Symptoms can be accompanied by a depressive or anxious mood, giving rise to a certain loss of self -estimation and a fear of permanent brain injury. These feelings reinforce primary symptoms and thus start a vicious circle. Some patients become hypochondriacos and embark on the constant search for diagnoses and treatments, and some may adopt the permanent role of sick.

Diagnosis guidelines

Presence of at least three of the aforementioned features. An evaluation should be done through complementary explorations (electroencephalography, potentials evoked from the brain trunk, neurorradiological techniques, ochulonistagmography, etc.), since they can be used to objectify the symptoms, although in most cases these results are negative. Complaints are not necessarily due to compensation reasons.

Includes:
Post -consciousness syndrome (encephalopathy).
Non-psychotic post-traumatic brain syndrome.
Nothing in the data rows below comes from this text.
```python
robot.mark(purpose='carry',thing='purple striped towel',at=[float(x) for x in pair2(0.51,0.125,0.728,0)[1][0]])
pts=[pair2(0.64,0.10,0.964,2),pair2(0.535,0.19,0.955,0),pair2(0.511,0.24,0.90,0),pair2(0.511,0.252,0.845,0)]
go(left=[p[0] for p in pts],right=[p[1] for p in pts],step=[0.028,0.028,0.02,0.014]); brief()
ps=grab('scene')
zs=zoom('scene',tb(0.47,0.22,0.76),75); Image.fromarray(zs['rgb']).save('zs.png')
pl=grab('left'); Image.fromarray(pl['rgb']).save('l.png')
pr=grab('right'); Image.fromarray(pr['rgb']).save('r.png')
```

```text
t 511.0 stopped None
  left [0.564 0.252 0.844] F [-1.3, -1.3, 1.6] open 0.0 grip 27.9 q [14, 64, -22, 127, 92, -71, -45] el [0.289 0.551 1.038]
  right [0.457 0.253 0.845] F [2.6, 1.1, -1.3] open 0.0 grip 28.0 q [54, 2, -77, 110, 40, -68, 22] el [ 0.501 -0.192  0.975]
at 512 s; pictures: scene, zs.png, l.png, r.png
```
F07.8 Other personality and behavior disorders due to diseases, injuries or brain dysfunctions

Diseases, injuries or brain dysfunctions can produce very different cognitive, emotional, personality and behavior disorders and not all of them are classifiable in the previous sections.

Some people with disorders in the right cerebral hemisphere have changes in the ability to express or understand emotions. Although, in a superficial way, the patient might seem depressed, a depressive state of mood is usually not present, but what happens is that the expression of emotions is reduced.

This code must also be used for:

  1. Specific syndromes of personality or behavior alterations allegedly due to diseases, lesions or cerebral dysfunctions of F07.0-F07.2.
  2. Those states with medium -grade cognitive disorders that have not sufficient intensity to be considered as dementia in progressive mental disorders such as Alzheimer's disease, Parkinson's disease, etc. The diagnosis should be changed if at any given time the dementia guidelines were satisfied.

Excludes:
Delirium (F05.-).

F07.9 Personality and behavior disorder due to disease, injury or cerebral dysfunction without specification

Includes:
Organic psychondrome.

F09 Organic or symptomatic mental disorder without specification

Includes:
Organic psychosis without specification.
Symptomatic psychosis without specification.

Excludes:
Psychosis without specification (F29).
Psychosis of uncertain origin (F29).